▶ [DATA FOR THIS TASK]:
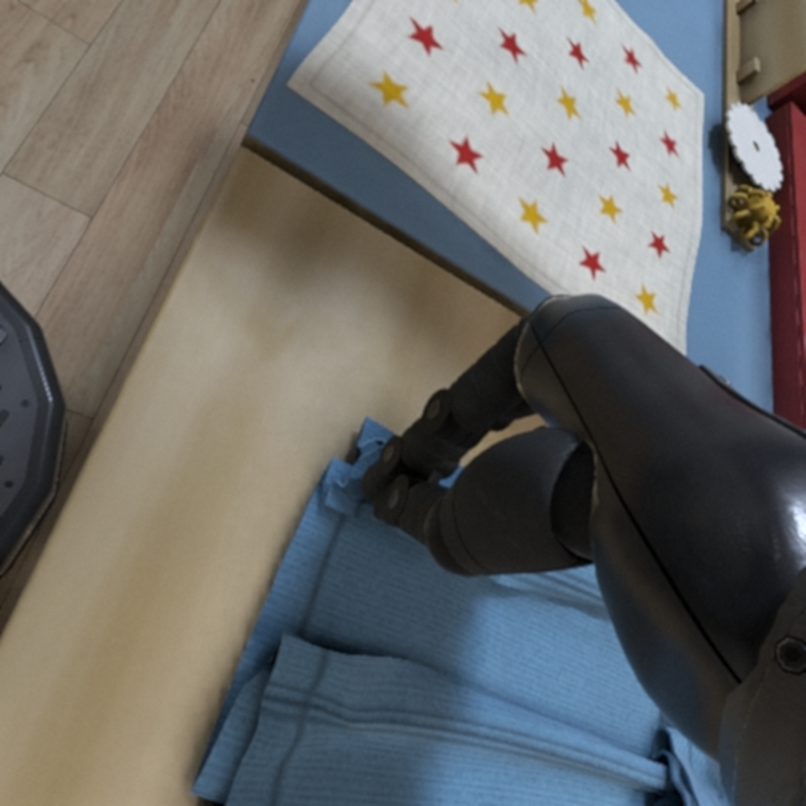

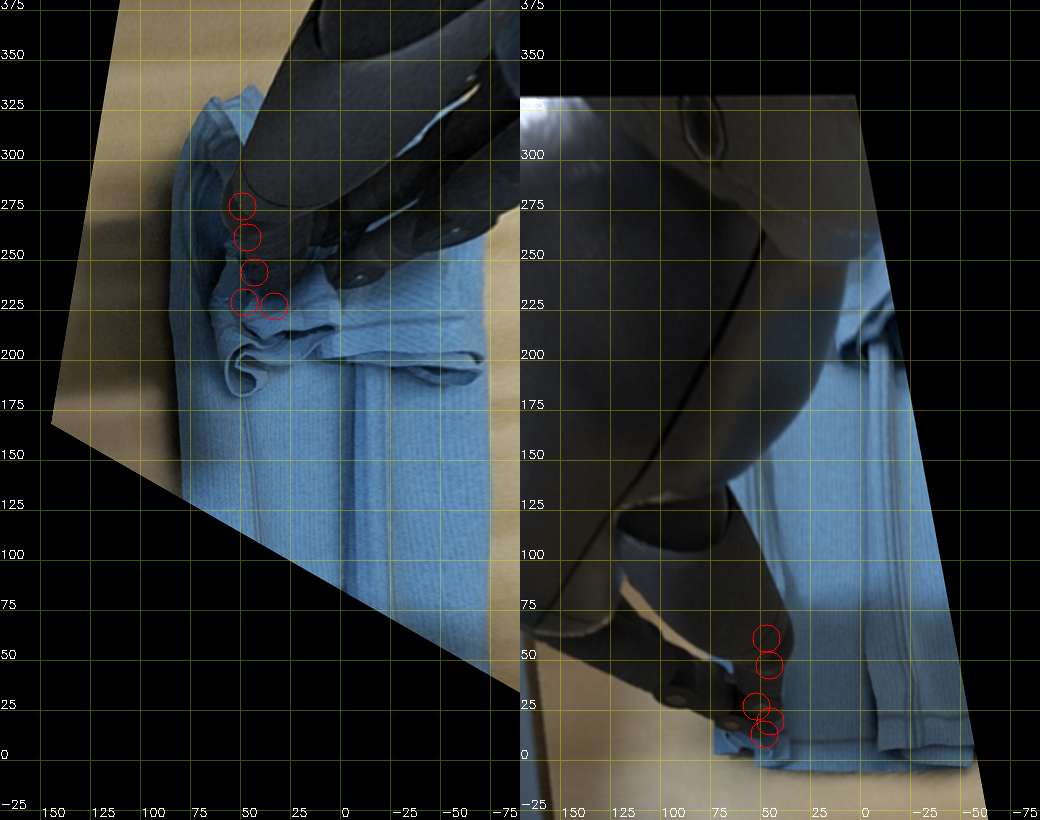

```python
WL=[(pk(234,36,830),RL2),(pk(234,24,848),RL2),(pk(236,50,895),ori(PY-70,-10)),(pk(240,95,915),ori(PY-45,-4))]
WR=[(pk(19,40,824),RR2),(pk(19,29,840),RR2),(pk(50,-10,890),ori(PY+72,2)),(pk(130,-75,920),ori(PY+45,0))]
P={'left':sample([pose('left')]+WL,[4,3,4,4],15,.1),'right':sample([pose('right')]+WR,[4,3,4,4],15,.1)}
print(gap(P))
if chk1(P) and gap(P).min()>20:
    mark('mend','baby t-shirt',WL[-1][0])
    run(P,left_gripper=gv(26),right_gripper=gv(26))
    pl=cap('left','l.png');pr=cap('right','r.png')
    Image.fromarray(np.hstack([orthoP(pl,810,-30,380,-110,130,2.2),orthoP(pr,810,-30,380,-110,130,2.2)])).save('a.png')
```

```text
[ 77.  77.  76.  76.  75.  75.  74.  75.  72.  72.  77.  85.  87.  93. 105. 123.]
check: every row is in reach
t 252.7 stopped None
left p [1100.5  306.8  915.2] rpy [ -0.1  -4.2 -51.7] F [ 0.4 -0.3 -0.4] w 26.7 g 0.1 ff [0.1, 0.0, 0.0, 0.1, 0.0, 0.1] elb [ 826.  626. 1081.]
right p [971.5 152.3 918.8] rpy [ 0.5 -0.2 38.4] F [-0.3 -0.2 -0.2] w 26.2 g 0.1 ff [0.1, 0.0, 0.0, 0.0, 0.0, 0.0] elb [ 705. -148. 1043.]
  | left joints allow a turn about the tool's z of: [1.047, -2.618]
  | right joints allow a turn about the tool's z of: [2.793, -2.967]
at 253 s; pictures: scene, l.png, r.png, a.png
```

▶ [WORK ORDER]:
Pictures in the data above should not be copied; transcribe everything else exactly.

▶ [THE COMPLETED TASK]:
```python
WL=[(pk(234,36,830),RL2),(pk(234,24,848),RL2),(pk(236,50,895),ori(PY-70,-10)),(pk(240,95,915),ori(PY-45,-4))]
WR=[(pk(19,40,824),RR2),(pk(19,29,840),RR2),(pk(50,-10,890),ori(PY+72,2)),(pk(130,-75,920),ori(PY+45,0))]
P={'left':sample([pose('left')]+WL,[4,3,4,4],15,.1),'right':sample([pose('right')]+WR,[4,3,4,4],15,.1)}
print(gap(P))
if chk1(P) and gap(P).min()>20:
    mark('mend','baby t-shirt',WL[-1][0])
    run(P,left_gripper=gv(26),right_gripper=gv(26))
    pl=cap('left','l.png');pr=cap('right','r.png')
    Image.fromarray(np.hstack([orthoP(pl,810,-30,380,-110,130,2.2),orthoP(pr,810,-30,380,-110,130,2.2)])).save('a.png')
```

```text
[ 77.  77.  76.  76.  75.  75.  74.  75.  72.  72.  77.  85.  87.  93. 105. 123.]
check: every row is in reach
t 252.7 stopped None
left p [1100.5  306.8  915.2] rpy [ -0.1  -4.2 -51.7] F [ 0.4 -0.3 -0.4] w 26.7 g 0.1 ff [0.1, 0.0, 0.0, 0.1, 0.0, 0.1] elb [ 826.  626. 1081.]
right p [971.5 152.3 918.8] rpy [ 0.5 -0.2 38.4] F [-0.3 -0.2 -0.2] w 26.2 g 0.1 ff [0.1, 0.0, 0.0, 0.0, 0.0, 0.0] elb [ 705. -148. 1043.]
  | left joints allow a turn about the tool's z of: [1.047, -2.618]
  | right joints allow a turn about the tool's z of: [2.793, -2.967]
at 253 s; pictures: scene, l.png, r.png, a.png
```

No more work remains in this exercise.